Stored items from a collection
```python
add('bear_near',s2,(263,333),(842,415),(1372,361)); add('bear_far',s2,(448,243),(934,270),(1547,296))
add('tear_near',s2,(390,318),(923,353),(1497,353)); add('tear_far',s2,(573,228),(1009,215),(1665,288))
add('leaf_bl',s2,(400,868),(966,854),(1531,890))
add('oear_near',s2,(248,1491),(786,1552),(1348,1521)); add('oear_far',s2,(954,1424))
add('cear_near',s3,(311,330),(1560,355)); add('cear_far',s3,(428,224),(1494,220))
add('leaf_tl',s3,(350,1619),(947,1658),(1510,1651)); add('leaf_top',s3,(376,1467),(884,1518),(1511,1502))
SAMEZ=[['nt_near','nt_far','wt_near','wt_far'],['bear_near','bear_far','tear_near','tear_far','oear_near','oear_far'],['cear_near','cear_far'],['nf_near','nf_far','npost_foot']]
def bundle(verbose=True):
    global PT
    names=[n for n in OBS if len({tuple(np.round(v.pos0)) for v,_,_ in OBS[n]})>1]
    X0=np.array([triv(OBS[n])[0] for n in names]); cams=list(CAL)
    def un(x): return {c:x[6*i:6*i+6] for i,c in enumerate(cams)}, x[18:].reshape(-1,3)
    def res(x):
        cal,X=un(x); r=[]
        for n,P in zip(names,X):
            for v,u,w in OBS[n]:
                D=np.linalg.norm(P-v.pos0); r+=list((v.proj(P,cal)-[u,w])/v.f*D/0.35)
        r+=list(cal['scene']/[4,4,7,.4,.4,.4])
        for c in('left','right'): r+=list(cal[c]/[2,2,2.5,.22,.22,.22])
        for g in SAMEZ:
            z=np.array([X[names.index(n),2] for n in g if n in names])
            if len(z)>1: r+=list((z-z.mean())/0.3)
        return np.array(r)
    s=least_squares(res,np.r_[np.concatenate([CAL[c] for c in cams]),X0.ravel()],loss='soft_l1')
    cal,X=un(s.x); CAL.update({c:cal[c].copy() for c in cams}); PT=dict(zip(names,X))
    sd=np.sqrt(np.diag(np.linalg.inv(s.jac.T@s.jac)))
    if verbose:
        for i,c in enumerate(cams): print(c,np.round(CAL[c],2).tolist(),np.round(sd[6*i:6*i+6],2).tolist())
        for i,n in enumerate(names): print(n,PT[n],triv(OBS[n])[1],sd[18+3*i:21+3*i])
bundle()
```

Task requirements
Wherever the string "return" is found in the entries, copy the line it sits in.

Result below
    def un(x): return {c:x[6*i:6*i+6] for i,c in enumerate(cams)}, x[18:].reshape(-1,3)
        return np.array(r)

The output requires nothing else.